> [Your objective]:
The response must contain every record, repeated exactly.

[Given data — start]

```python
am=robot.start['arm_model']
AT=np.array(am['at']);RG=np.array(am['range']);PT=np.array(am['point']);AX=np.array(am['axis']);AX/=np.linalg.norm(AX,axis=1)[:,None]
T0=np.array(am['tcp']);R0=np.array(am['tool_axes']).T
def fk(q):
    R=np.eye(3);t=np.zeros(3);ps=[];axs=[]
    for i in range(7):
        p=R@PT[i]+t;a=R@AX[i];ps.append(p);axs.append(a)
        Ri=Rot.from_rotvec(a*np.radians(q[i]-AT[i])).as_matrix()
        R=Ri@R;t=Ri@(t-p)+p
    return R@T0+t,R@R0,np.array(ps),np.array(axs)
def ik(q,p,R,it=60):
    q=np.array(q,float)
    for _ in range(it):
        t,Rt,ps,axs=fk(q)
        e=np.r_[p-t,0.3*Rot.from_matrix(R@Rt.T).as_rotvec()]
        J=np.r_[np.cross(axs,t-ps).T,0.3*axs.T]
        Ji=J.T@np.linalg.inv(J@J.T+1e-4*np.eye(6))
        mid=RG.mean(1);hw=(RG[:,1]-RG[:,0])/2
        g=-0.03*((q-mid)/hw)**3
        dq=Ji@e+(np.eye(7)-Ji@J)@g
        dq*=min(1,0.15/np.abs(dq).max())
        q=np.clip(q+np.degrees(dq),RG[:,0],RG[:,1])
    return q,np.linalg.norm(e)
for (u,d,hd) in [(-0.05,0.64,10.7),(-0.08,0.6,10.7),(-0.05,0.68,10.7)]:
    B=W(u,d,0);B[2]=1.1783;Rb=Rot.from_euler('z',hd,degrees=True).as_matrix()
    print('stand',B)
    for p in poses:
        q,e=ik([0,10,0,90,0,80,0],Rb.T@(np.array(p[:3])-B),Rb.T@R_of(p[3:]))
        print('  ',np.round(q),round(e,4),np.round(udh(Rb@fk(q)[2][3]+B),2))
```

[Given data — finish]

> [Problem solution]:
```python
am=robot.start['arm_model']
AT=np.array(am['at']);RG=np.array(am['range']);PT=np.array(am['point']);AX=np.array(am['axis']);AX/=np.linalg.norm(AX,axis=1)[:,None]
T0=np.array(am['tcp']);R0=np.array(am['tool_axes']).T
def fk(q):
    R=np.eye(3);t=np.zeros(3);ps=[];axs=[]
    for i in range(7):
        p=R@PT[i]+t;a=R@AX[i];ps.append(p);axs.append(a)
        Ri=Rot.from_rotvec(a*np.radians(q[i]-AT[i])).as_matrix()
        R=Ri@R;t=Ri@(t-p)+p
    return R@T0+t,R@R0,np.array(ps),np.array(axs)
def ik(q,p,R,it=60):
    q=np.array(q,float)
    for _ in range(it):
        t,Rt,ps,axs=fk(q)
        e=np.r_[p-t,0.3*Rot.from_matrix(R@Rt.T).as_rotvec()]
        J=np.r_[np.cross(axs,t-ps).T,0.3*axs.T]
        Ji=J.T@np.linalg.inv(J@J.T+1e-4*np.eye(6))
        mid=RG.mean(1);hw=(RG[:,1]-RG[:,0])/2
        g=-0.03*((q-mid)/hw)**3
        dq=Ji@e+(np.eye(7)-Ji@J)@g
        dq*=min(1,0.15/np.abs(dq).max())
        q=np.clip(q+np.degrees(dq),RG[:,0],RG[:,1])
    return q,np.linalg.norm(e)
for (u,d,hd) in [(-0.05,0.64,10.7),(-0.08,0.6,10.7),(-0.05,0.68,10.7)]:
    B=W(u,d,0);B[2]=1.1783;Rb=Rot.from_euler('z',hd,degrees=True).as_matrix()
    print('stand',B)
    for p in poses:
        q,e=ik([0,10,0,90,0,80,0],Rb.T@(np.array(p[:3])-B),Rb.T@R_of(p[3:]))
        print('  ',np.round(q),round(e,4),np.round(udh(Rb@fk(q)[2][3]+B),2))
```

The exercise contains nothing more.